Some, most perhaps, knew the story of the desolation of St John’s. In small communities sexual scandal has a half-life as long and corrosive as radium. Tavanter had come to St John’s, his first parish, from Oxford in the spring of 1965. The obstacles in his modernizing path were formidable – the nagging poverty of his congregation and their almost pagan need for a style of religion he could not condone, let alone deliver. He had arrived with ideas of social mobility then popular in his theological college. He found a congregation which wanted a medieval preacher to take up residence in the manse with a suitable wife. They suspected his motives and eventually, worse still, his morals. For years they despised him while he fought to love them without hatred.
He blamed himself for hiding the truth. So, on Advent Sunday 1975, a bright day full of unforgettable yellow sunlight which managed to flatten a landscape already steamrollered by nature, he announced from the pulpit that he was gay. It was a life-defining moment and one he replayed with pride on the video tape that was his memory. In a single practised sentence he gained the authority he deserved, and lost a congregation. At the end of the sermon the hymn had been Bunyan’s ‘To Be a Pilgrim’. He had sung it alone.
They drove him out: not in the hail of earth and invective that would have been his punishment a century before, but by indifference and malice. He preached to an empty church for six months. On saints’ days they would gather within sight of St John’s across the peat fields to pray. He watched them, his vestments blowing uselessly in the wind, while they raised their voices in hymn. He left within a year after a pauper’s funeral which he had briefly prayed might be his own.
It was God or chance that arranged the next episode in John Tavanter’s life. By then he did not care if it was someone else’s God. He joined a team ministry in Stepney, in London’s East End, where he helped the poor who asked no questions. In 1983 he used his savings to buy a plot of land on the canal bank beside St Barnabas’s Church so that a youth club could be added to the Victorian church hall.

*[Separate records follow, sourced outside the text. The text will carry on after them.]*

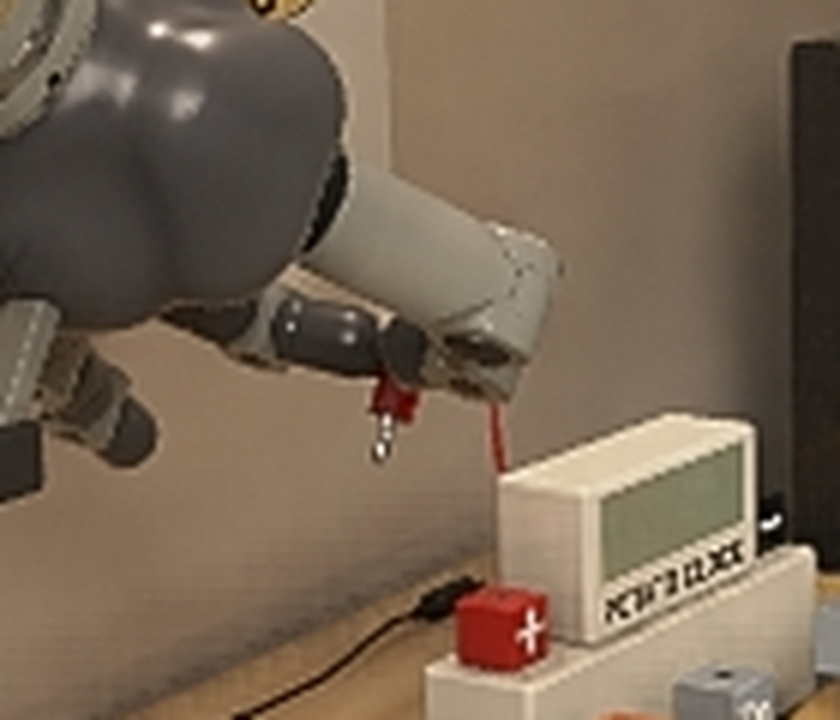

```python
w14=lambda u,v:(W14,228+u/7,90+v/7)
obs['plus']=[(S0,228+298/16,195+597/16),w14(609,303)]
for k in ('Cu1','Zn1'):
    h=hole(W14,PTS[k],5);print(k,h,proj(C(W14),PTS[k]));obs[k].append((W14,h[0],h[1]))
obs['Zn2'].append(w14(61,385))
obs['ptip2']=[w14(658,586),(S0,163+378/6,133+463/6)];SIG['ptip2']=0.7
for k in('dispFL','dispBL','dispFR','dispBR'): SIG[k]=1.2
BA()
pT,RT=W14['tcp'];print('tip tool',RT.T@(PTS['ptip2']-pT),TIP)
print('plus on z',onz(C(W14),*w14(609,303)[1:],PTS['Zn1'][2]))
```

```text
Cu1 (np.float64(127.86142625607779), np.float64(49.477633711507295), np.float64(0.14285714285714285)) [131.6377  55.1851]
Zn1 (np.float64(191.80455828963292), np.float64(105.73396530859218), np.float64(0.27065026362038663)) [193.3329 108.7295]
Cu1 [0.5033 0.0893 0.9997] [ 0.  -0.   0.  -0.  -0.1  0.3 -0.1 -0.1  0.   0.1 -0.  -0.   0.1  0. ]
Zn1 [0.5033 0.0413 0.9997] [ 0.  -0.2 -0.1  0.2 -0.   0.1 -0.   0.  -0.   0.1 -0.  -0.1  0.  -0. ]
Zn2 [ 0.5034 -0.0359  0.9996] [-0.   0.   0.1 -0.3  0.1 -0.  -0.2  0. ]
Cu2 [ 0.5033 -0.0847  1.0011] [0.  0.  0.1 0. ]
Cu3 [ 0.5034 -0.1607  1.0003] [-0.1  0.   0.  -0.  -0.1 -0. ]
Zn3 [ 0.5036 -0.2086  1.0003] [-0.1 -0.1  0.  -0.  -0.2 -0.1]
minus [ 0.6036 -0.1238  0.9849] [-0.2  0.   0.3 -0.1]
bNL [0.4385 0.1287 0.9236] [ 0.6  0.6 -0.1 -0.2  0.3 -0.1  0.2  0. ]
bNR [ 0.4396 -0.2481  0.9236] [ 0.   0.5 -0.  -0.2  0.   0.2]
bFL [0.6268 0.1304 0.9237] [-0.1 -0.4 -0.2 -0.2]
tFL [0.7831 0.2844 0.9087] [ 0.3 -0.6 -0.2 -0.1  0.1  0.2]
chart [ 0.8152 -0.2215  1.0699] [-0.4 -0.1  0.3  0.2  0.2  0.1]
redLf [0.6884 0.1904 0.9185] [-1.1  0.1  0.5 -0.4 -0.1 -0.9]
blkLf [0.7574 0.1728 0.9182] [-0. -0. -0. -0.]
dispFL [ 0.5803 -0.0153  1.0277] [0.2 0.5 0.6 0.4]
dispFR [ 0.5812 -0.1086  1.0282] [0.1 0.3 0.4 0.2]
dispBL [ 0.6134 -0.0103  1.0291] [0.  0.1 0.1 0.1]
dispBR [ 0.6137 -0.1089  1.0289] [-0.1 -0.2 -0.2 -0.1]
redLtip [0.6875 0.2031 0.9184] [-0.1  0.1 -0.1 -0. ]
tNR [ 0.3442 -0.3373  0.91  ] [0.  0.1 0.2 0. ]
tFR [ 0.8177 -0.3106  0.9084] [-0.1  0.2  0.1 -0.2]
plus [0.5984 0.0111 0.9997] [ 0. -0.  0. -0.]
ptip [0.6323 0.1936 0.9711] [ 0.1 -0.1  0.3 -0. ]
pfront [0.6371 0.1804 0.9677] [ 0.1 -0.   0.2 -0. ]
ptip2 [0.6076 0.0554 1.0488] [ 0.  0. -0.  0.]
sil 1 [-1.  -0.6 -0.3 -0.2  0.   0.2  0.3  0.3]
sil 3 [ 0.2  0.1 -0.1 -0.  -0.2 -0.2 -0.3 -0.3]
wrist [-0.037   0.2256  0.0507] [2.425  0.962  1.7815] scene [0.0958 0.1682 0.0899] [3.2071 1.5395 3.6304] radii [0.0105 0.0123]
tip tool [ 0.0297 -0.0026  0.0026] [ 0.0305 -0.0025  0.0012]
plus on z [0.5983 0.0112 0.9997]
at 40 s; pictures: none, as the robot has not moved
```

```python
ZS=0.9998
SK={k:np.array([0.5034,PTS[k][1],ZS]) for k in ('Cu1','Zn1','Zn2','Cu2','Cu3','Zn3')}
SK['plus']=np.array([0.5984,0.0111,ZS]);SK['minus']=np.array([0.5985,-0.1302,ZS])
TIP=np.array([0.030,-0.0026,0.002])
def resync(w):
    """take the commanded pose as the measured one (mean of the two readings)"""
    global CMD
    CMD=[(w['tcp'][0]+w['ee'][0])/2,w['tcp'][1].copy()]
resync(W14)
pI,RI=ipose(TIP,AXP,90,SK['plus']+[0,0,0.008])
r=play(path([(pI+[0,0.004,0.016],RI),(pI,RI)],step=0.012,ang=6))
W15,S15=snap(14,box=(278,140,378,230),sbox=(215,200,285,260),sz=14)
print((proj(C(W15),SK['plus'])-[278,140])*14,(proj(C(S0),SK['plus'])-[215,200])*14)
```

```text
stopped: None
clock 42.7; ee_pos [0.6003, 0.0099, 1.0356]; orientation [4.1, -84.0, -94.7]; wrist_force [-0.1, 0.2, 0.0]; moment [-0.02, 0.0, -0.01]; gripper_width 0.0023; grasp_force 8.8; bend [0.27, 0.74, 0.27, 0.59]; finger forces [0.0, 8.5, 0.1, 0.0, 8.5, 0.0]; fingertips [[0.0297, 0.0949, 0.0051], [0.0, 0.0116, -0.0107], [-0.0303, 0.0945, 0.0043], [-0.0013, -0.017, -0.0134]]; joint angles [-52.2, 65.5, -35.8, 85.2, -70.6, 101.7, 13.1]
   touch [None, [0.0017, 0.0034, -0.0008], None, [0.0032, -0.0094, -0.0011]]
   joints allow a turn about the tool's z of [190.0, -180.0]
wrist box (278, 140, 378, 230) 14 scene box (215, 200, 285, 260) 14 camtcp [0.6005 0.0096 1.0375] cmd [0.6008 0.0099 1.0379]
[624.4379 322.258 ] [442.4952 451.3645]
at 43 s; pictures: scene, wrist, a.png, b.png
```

It cost him £26,000: the land was of little value to anyone else.
Within a month the diocese had decided to close St Barnabas and merge two congregations at a new church half a mile away. Developers wanted the land for executive housing – the gentrification of the inner city was then beginning to gather pace. The only obstacle was Tavanter’s half acre. He sold for £750,000.
When it came it was a delicious moment. The solicitors handed over the cheque in their wood-panelled offices in Bow High Street. Cold rain ran in rivulets down the fake mullioned window panes.
£750,000.
The figure hung in the air despite the weight of its astonishing implications. He returned to Cambridge and founded a centre for the care of terminally ill patients with AIDS. He called it, in one of many acts of retribution, the St John’s Centre. In return for transferring ownership of the hospice and its financing foundation to the local diocese he was appointed team vicar for a group of six Fen parishes, based at the vicarage of St John’s. He used the rambling building as a centre for the carers of AIDS patients, in need of somewhere to escape the pressures of the deathbed.
It was a victory and John Tavanter spent most of the rest of his life trying not to glory in it. Those parishioners who remembered him treated him like a ghost.
Dryden and Tavanter liked each other in that kind of instant superficial way which can be the first step in a long friendship. Tavanter saw in the reporter a fellow outsider, someone who watched life as a spectator, a game devised for ordinary, normal people. Dryden recognized in Tavanter the wry attitude of someone estranged from society, and not entirely unhappy with the arrangement. When his mother died he chose Little Ouse for the burial. Tavanter had been matter-of-fact, helpful and humane.
They walked to St John’s in silence. In the porch a single electric light bulb shone on a squalid scene: cigarette butts, a few bottles of cider, two condoms and a syringe, in a nest of old clothing and newspaper.
‘Kids,’ said Tavanter, nudging the nest with his foot. ‘The syringe is for show. But one day it won’t be.’ He flicked an imaginary strand of hair from his forehead, a constant mannerism which reminded nobody of the thick blond hair of which he had once been sinfully proud.
‘Place must have changed,’ said Dryden, expertly leading his witness on.
Tavanter was aware of the reporter’s skills but trusted him: in the past they had talked privately about stories and the result had been sympathetic and intelligent.
‘Some. About two centuries in forty years. When I first came to St John’s they didn’t have teenagers. They certainly didn’t look like teenagers – they had the same windblown faces and hand-me-down clothes as their parents. But they dreamed then about the same mundane things: owning a TV, running a car, sex and marriage. I don’t think I married a woman at St John’s who didn’t turn out to be pregnant at the altar.’